Flor, que defendía a Celina acotó “Chicas, yo creo que el amor se encuentra en cualquier lado. Quien te dice que encuentras más hombres de tu tipo en tu nuevo contexto en vez de en un boliche, en un gimnasio; acordate de Fer, conoció al hombre de su vida en un avión”

Adoro la visión romántica de Flor. A veces me recuerda a mí y mi parte de Charlotte York, enterrada. Pero, también recuerdo que, con el paso del tiempo, ese tipo de visión nos ha traído problemas. Recuerdo todo esto, y le contesto a Celi:

“La realidad Celi es que, conociéndote, más allá del miedo, del amor, de todo lo que “puede ser”, no te perdonarías jamás el no haberte atrevido. Estarías siempre preguntando “que hubiera sido si”. Y siempre podés volver atrás

Damiana agregó “Chicas, yo veo las casas de mis pacientes en donde la madre trabaja todo el día y está pendiente de su carrera, y la casa la maneja la chica. Yo no quiero eso el día que forme mi familia. Yo quiero ser presente en las decisiones.  Solo digo que lo tengas en cuenta”.
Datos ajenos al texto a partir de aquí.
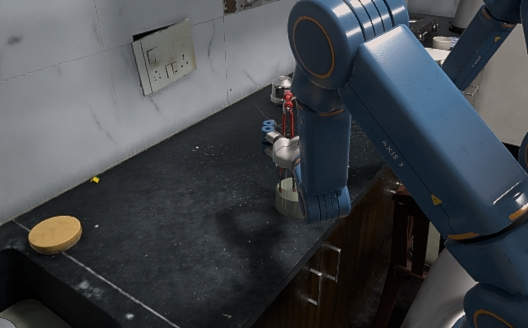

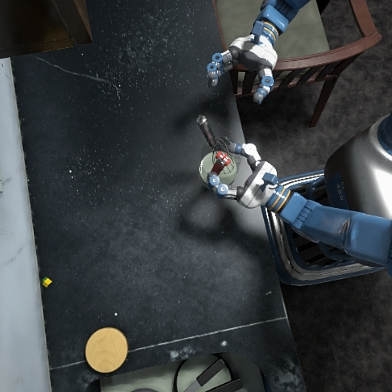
A veces no sé si Damiana es estructurada o muy muy realista. Pienso en las mujeres que conozco, que  han optado por una cosa o por la otra. Trabajan, sí, pero no tienen grandes metas de ascensos o carreras vertiginosas, y así, son felices, y las felicito. Pero que pasa con las que quieren ambos? Encuentro pocos casos donde la mujer pueda combinar ambos de una manera fácil. Siempre hay alguien que ocupa el lugar de la chica. Me da un poco de fastidio el tema. Siempre tan difícil. Yo realmente desconozco que haría en la misma situación. Optaría por una u otra? Trataría de ser superwoman y ser ambas? Y qué del factor económico que a veces no te deja opción?
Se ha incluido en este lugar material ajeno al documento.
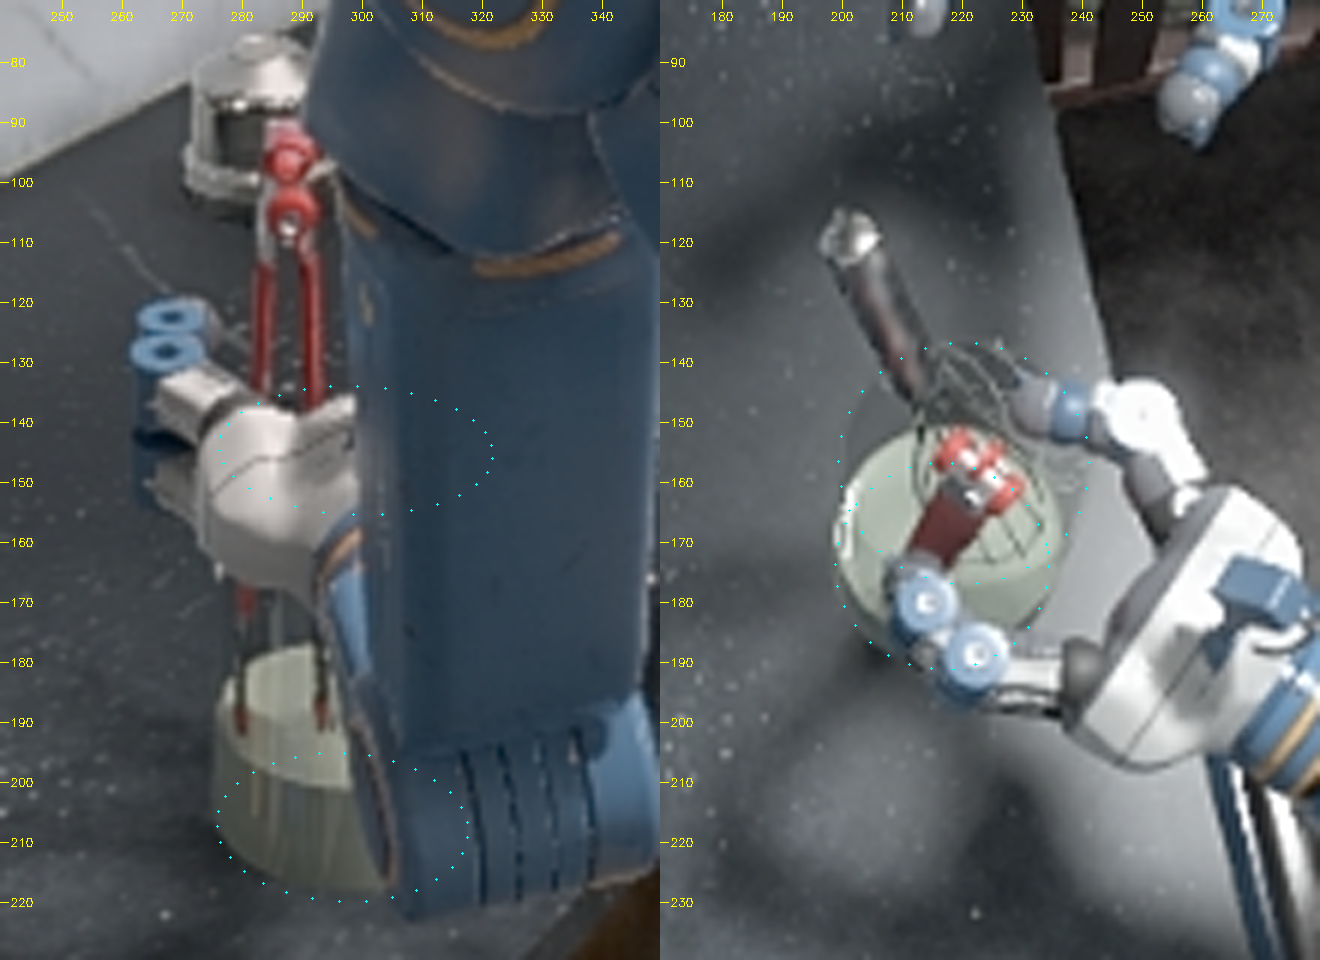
Celi, tomó su copa, nos miró y mientras sostuvo firme la mano nos dijo: “Dami, chicas, tampoco soy la mujer que quiere estar todo el día en su casa. El futuro no lo podemos adivinar. Y cuando llegue hablamos. Brindis por la nueva Directora regional. Quiero poder!”
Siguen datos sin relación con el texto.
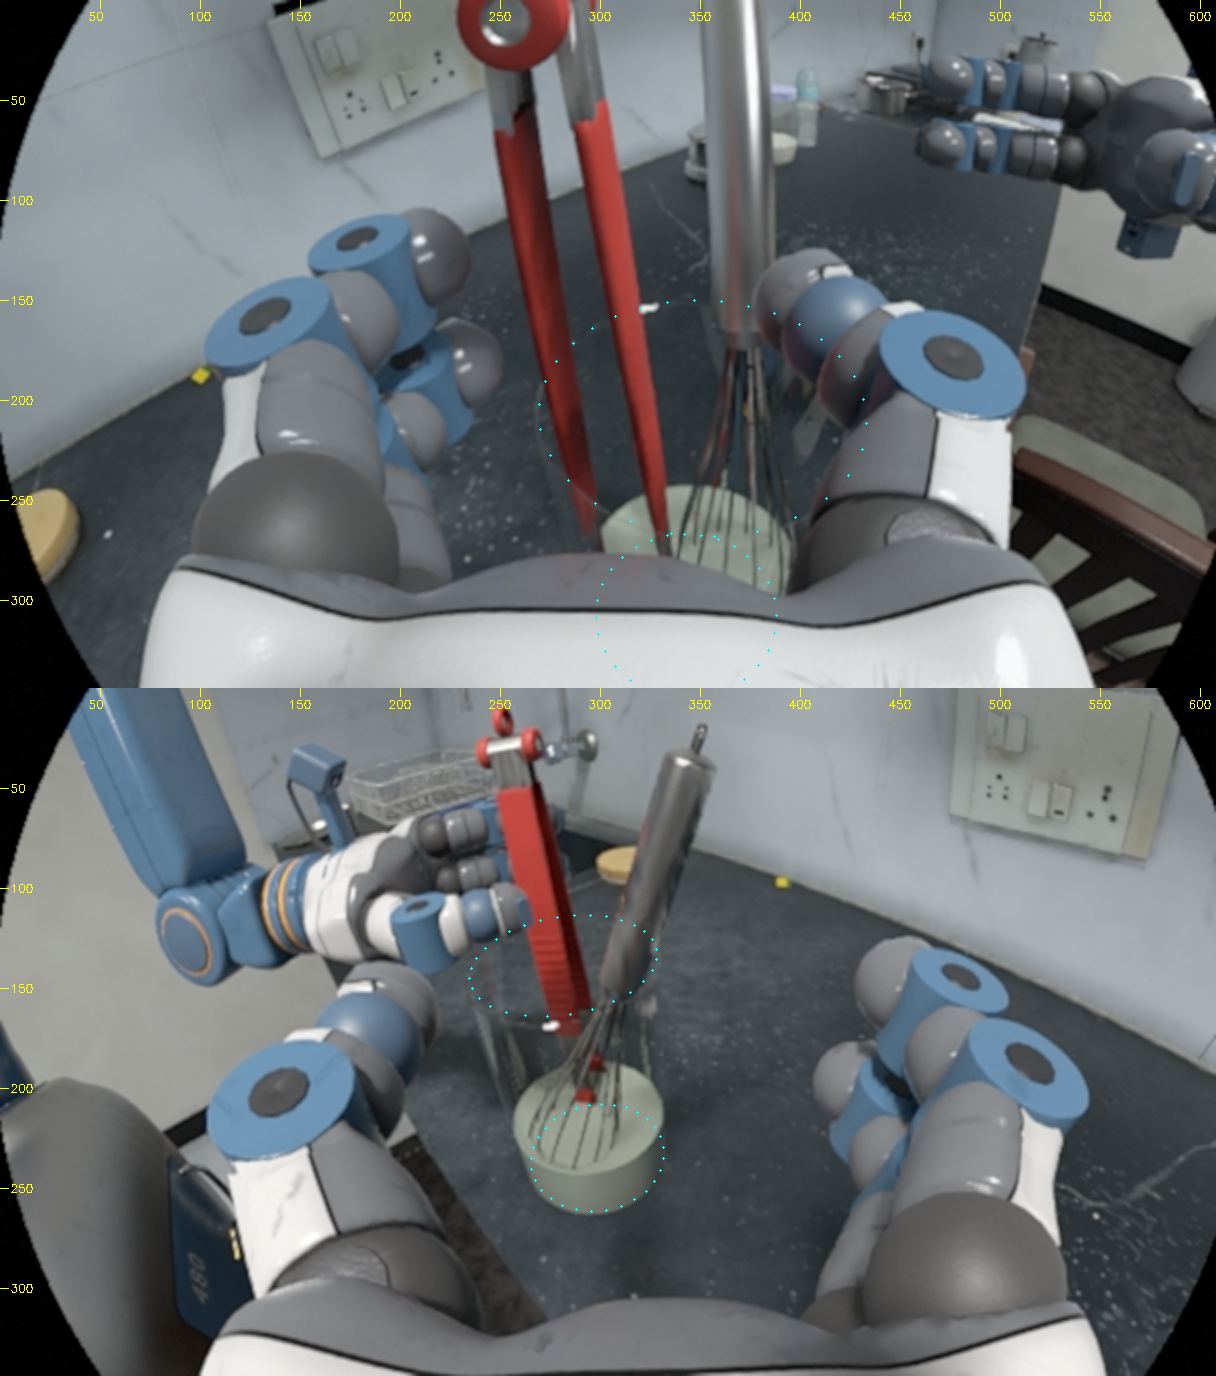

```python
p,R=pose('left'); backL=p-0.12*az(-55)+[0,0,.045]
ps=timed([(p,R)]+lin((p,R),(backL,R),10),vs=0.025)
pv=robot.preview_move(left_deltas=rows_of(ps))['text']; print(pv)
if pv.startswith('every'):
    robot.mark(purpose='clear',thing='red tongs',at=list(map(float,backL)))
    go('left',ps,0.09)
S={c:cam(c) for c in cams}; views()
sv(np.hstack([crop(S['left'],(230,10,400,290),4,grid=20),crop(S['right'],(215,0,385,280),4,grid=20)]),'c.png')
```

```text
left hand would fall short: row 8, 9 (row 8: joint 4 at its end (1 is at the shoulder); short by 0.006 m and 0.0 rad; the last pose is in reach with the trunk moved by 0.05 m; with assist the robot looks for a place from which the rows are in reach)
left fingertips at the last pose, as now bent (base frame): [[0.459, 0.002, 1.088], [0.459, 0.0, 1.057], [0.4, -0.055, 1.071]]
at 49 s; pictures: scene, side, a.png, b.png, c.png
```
Y nos matamos de risa. Volvimos caminando por la calle gritando Poder! por la calle.

Quien dice que pueda encontrar en el camino Celina. Lo que si no va a poder decir que no apostó a sí misma.

Yo también brindo por el arriesgarse.

Y brindo por los hombres que no tienen miedo de estar al lado de una mujer exitosa y que la acompañan. Quien te dice.